De placenta of de Gipscake verbindt de bloedbaan van de aanstaande moeder met de foetus via de navelstreng. Het is verantwoordelijk voor de toevoer van zuurstof, de toevoer van voedingsstoffen en de afvoer van kooldioxide en afvalstoffen. Storingen in de werking van de placenta kunnen ernstige schade toebrengen aan het ongeboren kind.
Wat is de placenta?
De placenta verbindt de zich ontwikkelende foetus met de baarmoederwand om te zorgen voor voedselopname, afvalverwijdering en zuurstoftoevoer.
Deze 'echte' placenta's komen voornamelijk voor bij zoogdieren. De placenta functioneert als een foetomaternaal orgaan met twee componenten: de foetale placenta, die voortkomt uit dezelfde blastocyst als de foetus zelf, en de moederplacenta, die ontstaat uit het baarmoederweefsel. Het woord placenta komt van het Latijnse woord voor "cake".
Omdat de placenta verantwoordelijk is voor de vitale uitwisseling van zuurstof, kunnen problemen met de placenta de gezondheid van de foetus in gevaar brengen. Een verkeerde uitlijning van de placenta kan ook leiden tot ernstige complicaties tijdens de bevalling.
Anatomie en structuur
De mens placenta heeft een gemiddelde lengte van 22 cm en een dikte van 2 tot 2,5 cm; dikste in het midden en dunste aan de zijkanten. Hij weegt ongeveer 500 gram en heeft een roodachtig blauwe of karmozijnrode kleur.
De placenta is via de navelstreng met de foetus verbonden. Deze is 55 tot 60 cm lang en bevat twee navelstrengslagaders en één navelstrengader. Een netwerk van fijne bloedvaten strekt zich uit over de placenta en wordt verder opgesplitst in een netwerk omhuld door cellen. Deze eindigen in een vorm van villous boomachtige structuren.
Aan de kant van de moeder vormen deze structuren kleine lobben die cotyledons worden genoemd. Bij mensen heeft de placenta een schijfvorm, bij andere zoogdieren kan het een andere vorm aannemen.
Functie en taken
De stof van de placenta maakt aanvulling met het bloed van de moeder mogelijk, waardoor een uitwisseling van vitale stoffen wordt verzekerd. Dit omvat de toevoer van zuurstof en de afvoer van kooldioxide terug in het bloed van de moeder.
De toevoer van voedingsstoffen via de placenta is direct gerelateerd aan het dieet en de gezondheid van de moeder.
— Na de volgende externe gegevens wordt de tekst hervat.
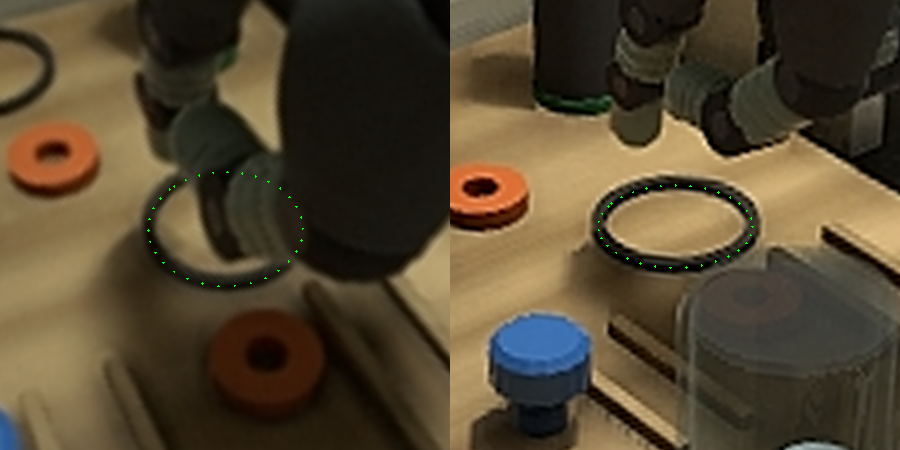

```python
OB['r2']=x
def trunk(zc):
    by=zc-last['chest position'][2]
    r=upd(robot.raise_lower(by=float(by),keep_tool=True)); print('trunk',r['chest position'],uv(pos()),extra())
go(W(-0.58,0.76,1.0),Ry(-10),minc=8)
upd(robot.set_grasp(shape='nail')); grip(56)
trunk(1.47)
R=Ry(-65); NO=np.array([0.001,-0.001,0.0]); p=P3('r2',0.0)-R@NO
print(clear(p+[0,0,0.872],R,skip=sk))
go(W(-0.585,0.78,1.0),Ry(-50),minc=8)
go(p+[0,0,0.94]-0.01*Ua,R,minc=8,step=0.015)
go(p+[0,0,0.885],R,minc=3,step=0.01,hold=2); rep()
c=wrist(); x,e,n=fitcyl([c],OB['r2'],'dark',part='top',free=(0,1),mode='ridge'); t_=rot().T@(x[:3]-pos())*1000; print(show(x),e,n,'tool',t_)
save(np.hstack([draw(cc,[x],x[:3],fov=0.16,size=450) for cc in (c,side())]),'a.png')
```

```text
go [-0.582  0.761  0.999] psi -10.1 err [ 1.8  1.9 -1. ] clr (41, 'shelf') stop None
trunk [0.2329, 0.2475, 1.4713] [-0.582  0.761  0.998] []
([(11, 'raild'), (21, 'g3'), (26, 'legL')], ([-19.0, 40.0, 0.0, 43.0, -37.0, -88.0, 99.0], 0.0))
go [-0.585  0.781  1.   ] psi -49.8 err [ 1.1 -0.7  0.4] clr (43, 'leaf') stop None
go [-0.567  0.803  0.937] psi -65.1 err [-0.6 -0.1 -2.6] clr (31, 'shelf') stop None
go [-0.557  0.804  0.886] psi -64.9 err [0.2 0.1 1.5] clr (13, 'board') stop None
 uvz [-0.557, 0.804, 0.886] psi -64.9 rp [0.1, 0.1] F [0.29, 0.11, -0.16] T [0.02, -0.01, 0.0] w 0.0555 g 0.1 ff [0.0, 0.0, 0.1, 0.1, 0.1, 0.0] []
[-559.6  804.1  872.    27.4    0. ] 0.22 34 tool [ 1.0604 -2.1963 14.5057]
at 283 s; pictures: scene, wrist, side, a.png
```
Diabetes of obesitas kunnen leiden tot een overeenkomstig aangetast metabolisme en leiden tot overgroei of onvoldoende groei. Afval wordt ook afgevoerd via de placenta. Ureum, zuren en creatinine van de foetus worden door diffusie in het bloed van de moeder gebracht.
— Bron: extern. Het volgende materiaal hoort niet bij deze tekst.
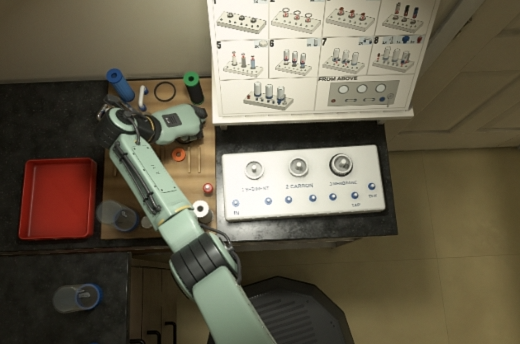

Antilichamen kunnen de foetus ook via de placenta bereiken en deze tegen ziekten beschermen. Deze voorziening gaat zelfs een paar weken na de geboorte door en brengt het kind door deze kritieke periode. De placenta is ook verantwoordelijk voor een aantal hormonen die de productie en levering van glucose en eiwitten reguleren.
Ziekten en aandoeningen
Er zijn een aantal complicaties en klinische beelden die verband houden met de placenta. Deze omvatten placenta-insufficiëntie, verstoring van de bloedstroom van de moeder en verkeerde uitlijning.
Placenta-insufficiëntie is een functionele zwakte van de placenta. Ze kan niet voldoende voor het kind zorgen. Men beslist hier in chronisch en acuut. De acute placenta-insufficiëntie kan bijvoorbeeld worden veroorzaakt door sterke bevalling. Chronische placenta-insufficiëntie ontwikkelt zich in de loop van weken of maanden en kan leiden tot een constant tekort aan toevoer van het kind en uiteindelijk tot ernstige ziekten. Deze chronische vorm kan worden veroorzaakt door diabetes, infecties, nierziekten, maar ook door alcoholisme en drugsmisbruik.
Een storing in de bloedstroom van de moeder, zoals Hypertensie kan leiden tot onvoldoende bloedtoevoer naar de foetus. Als de placenta niet goed is gepositioneerd, kunnen er problemen optreden als deze het geboortekanaal blokkeert en normale bevalling via de vagina onmogelijk wordt.
De redenen voor deze onjuiste situatie kunnen worden gevonden in de ouderdom van de aanstaande moeder, in veel eerdere zwangerschappen, eerdere keizersneden, curettages, erytroblastose of meerlingen. Met name het intensieve roken van de moeder wordt hiermee geassocieerd.